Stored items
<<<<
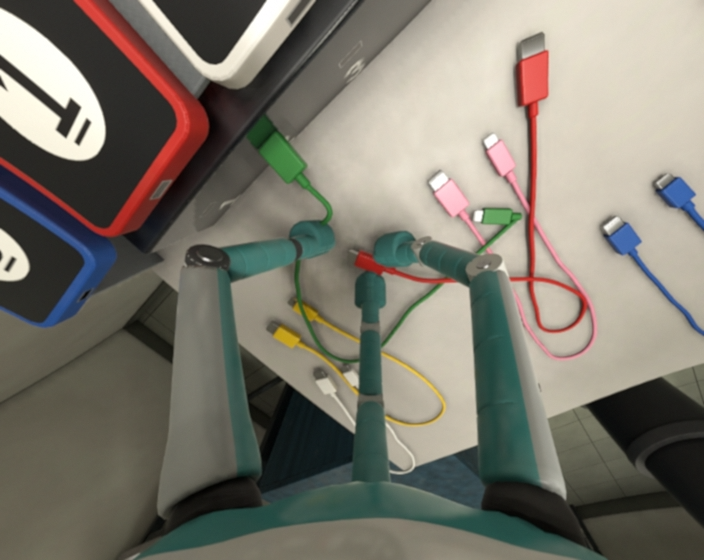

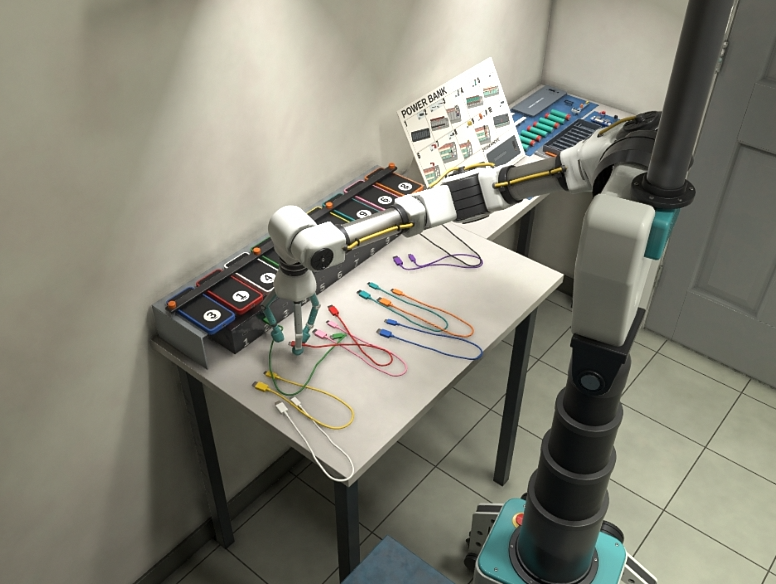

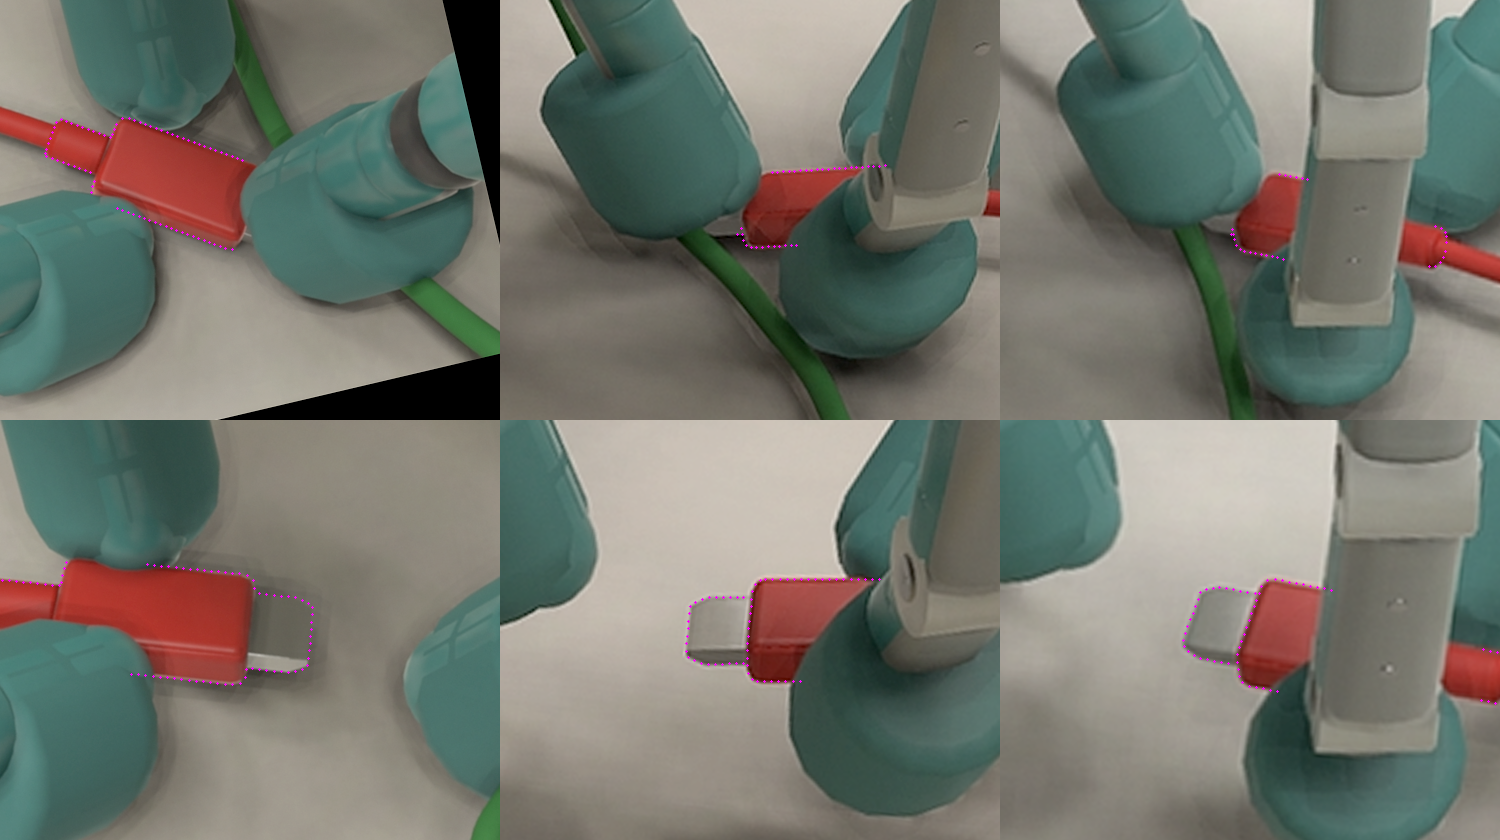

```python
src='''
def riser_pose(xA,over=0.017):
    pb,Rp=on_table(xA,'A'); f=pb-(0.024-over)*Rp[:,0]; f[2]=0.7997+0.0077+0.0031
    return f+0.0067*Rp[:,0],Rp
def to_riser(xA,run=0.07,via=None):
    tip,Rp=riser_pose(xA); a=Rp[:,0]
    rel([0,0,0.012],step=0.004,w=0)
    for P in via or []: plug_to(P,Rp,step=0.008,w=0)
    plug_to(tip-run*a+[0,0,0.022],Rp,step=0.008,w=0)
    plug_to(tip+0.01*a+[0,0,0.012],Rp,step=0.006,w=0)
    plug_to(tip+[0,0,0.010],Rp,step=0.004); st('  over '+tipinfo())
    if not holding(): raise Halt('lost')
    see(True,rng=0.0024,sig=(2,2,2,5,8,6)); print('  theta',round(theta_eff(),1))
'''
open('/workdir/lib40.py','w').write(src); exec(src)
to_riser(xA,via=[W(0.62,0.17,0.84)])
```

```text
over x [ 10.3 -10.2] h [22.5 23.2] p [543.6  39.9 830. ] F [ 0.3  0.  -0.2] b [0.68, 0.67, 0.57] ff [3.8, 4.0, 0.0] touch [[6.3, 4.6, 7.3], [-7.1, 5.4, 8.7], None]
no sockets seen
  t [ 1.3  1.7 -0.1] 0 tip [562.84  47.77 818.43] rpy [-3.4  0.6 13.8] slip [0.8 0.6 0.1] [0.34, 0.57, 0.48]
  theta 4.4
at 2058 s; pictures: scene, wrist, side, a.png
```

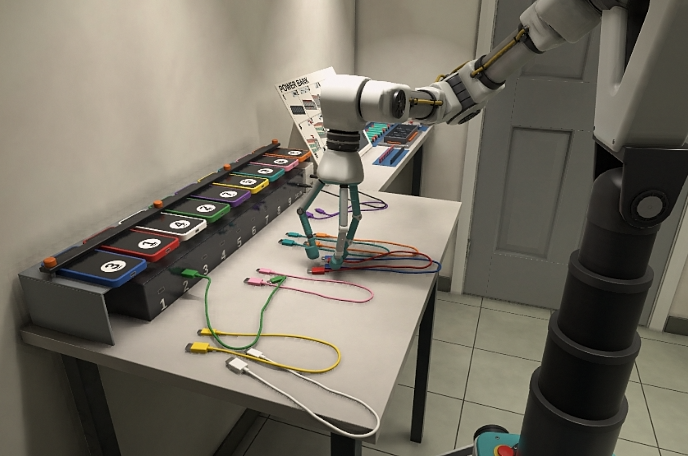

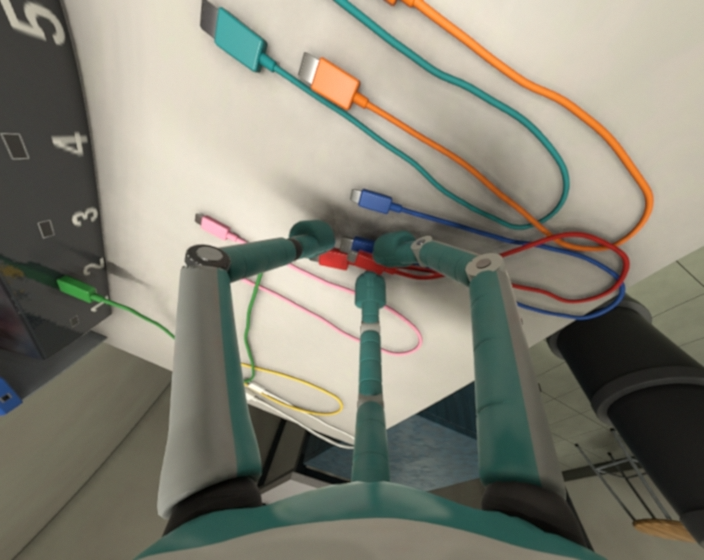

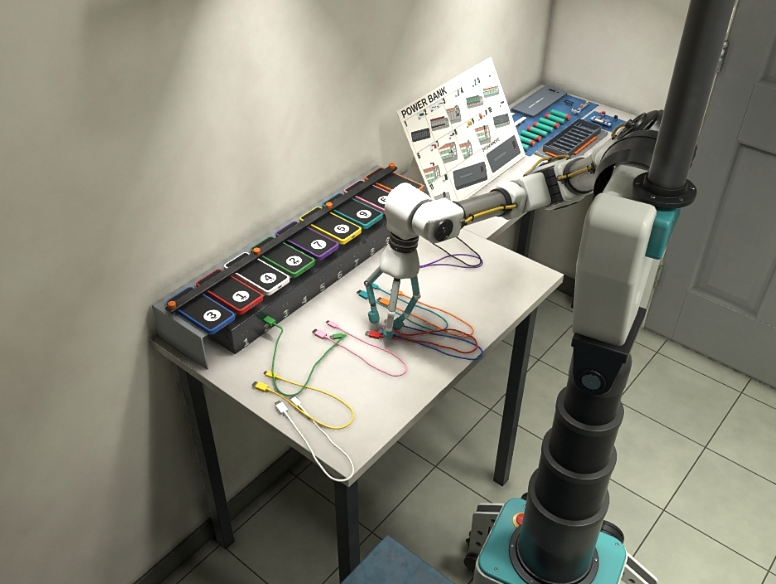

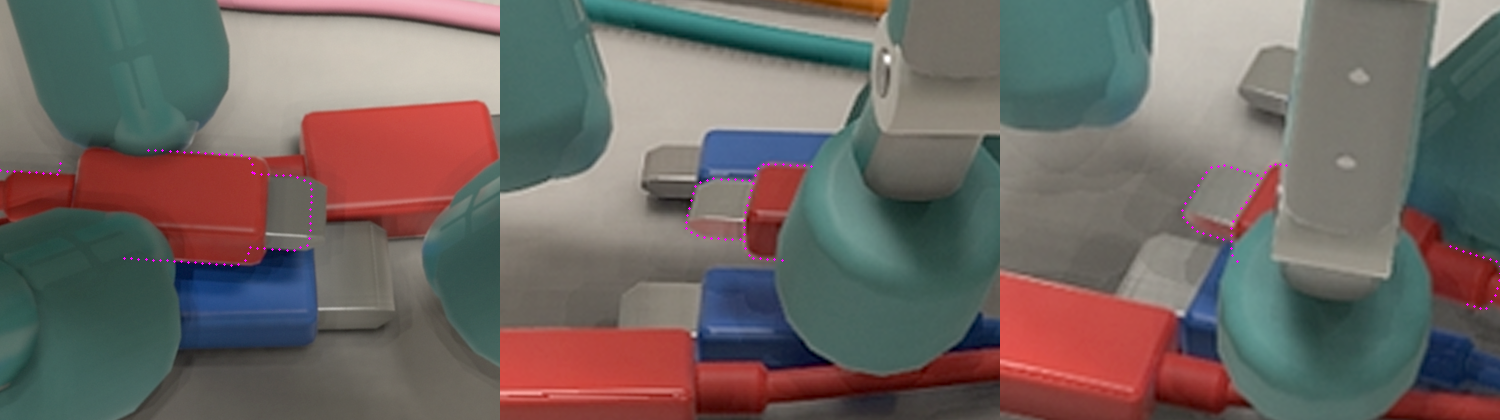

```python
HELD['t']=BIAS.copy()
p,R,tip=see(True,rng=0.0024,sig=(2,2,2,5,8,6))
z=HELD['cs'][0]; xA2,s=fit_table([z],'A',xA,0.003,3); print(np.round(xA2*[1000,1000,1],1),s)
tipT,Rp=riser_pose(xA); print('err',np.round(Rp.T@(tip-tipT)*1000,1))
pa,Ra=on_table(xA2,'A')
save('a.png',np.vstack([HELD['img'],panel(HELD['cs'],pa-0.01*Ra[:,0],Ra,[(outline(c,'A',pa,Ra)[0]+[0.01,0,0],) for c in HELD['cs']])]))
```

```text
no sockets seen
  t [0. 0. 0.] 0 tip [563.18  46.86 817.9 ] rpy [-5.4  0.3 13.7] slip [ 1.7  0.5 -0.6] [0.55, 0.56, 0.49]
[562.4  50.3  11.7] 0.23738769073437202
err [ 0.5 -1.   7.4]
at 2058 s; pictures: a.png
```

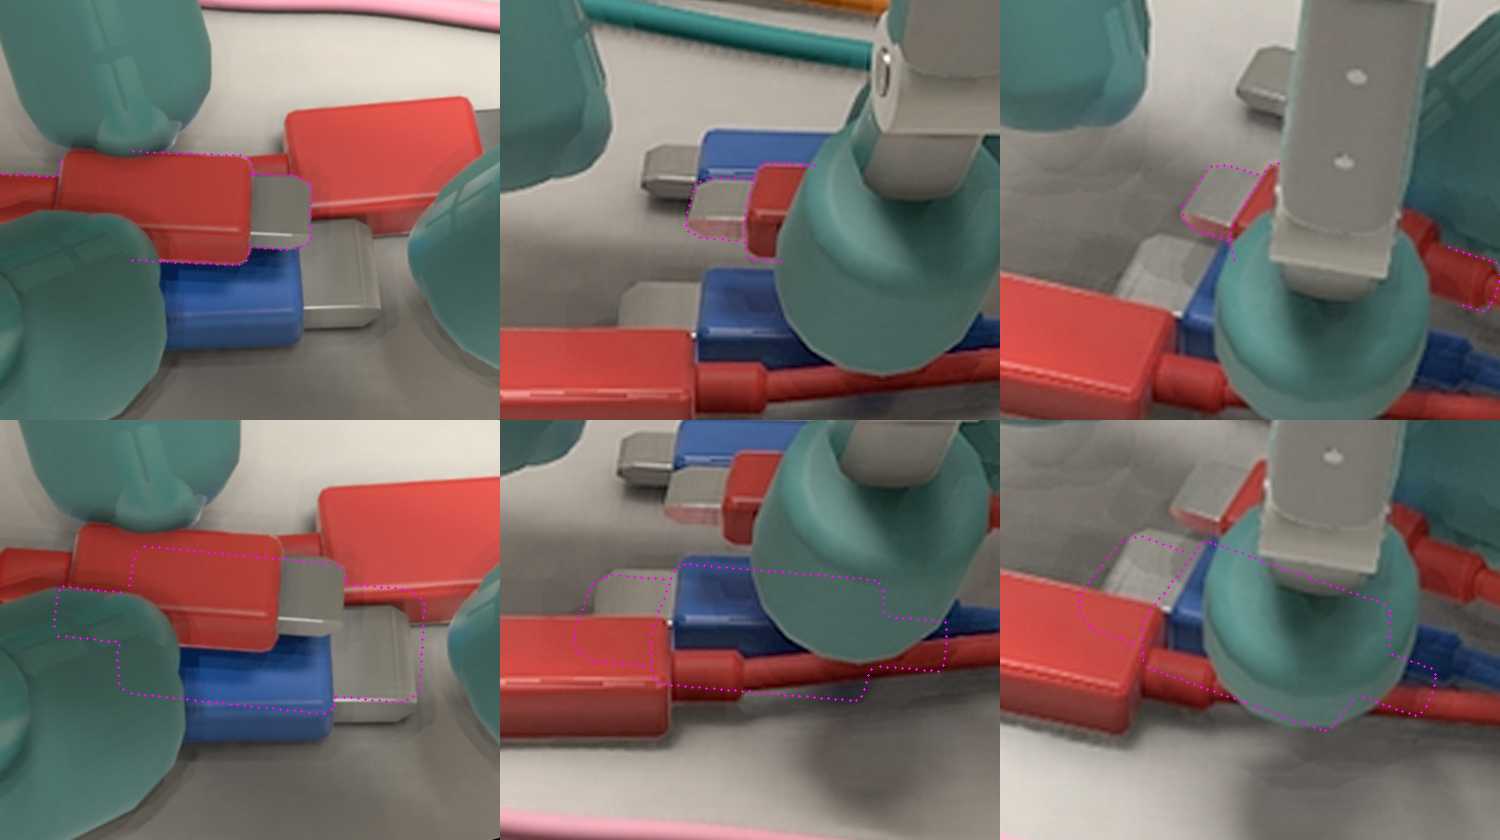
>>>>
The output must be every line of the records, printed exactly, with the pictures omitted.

```python
src='''
def riser_pose(xA,over=0.017):
    pb,Rp=on_table(xA,'A'); f=pb-(0.024-over)*Rp[:,0]; f[2]=0.7997+0.0077+0.0031
    return f+0.0067*Rp[:,0],Rp
def to_riser(xA,run=0.07,via=None):
    tip,Rp=riser_pose(xA); a=Rp[:,0]
    rel([0,0,0.012],step=0.004,w=0)
    for P in via or []: plug_to(P,Rp,step=0.008,w=0)
    plug_to(tip-run*a+[0,0,0.022],Rp,step=0.008,w=0)
    plug_to(tip+0.01*a+[0,0,0.012],Rp,step=0.006,w=0)
    plug_to(tip+[0,0,0.010],Rp,step=0.004); st('  over '+tipinfo())
    if not holding(): raise Halt('lost')
    see(True,rng=0.0024,sig=(2,2,2,5,8,6)); print('  theta',round(theta_eff(),1))
'''
open('/workdir/lib40.py','w').write(src); exec(src)
to_riser(xA,via=[W(0.62,0.17,0.84)])
```

```text
over x [ 10.3 -10.2] h [22.5 23.2] p [543.6  39.9 830. ] F [ 0.3  0.  -0.2] b [0.68, 0.67, 0.57] ff [3.8, 4.0, 0.0] touch [[6.3, 4.6, 7.3], [-7.1, 5.4, 8.7], None]
no sockets seen
  t [ 1.3  1.7 -0.1] 0 tip [562.84  47.77 818.43] rpy [-3.4  0.6 13.8] slip [0.8 0.6 0.1] [0.34, 0.57, 0.48]
  theta 4.4
at 2058 s; pictures: scene, wrist, side, a.png
```





```python
HELD['t']=BIAS.copy()
p,R,tip=see(True,rng=0.0024,sig=(2,2,2,5,8,6))
z=HELD['cs'][0]; xA2,s=fit_table([z],'A',xA,0.003,3); print(np.round(xA2*[1000,1000,1],1),s)
tipT,Rp=riser_pose(xA); print('err',np.round(Rp.T@(tip-tipT)*1000,1))
pa,Ra=on_table(xA2,'A')
save('a.png',np.vstack([HELD['img'],panel(HELD['cs'],pa-0.01*Ra[:,0],Ra,[(outline(c,'A',pa,Ra)[0]+[0.01,0,0],) for c in HELD['cs']])]))
```

```text
no sockets seen
  t [0. 0. 0.] 0 tip [563.18  46.86 817.9 ] rpy [-5.4  0.3 13.7] slip [ 1.7  0.5 -0.6] [0.55, 0.56, 0.49]
[562.4  50.3  11.7] 0.23738769073437202
err [ 0.5 -1.   7.4]
at 2058 s; pictures: a.png
```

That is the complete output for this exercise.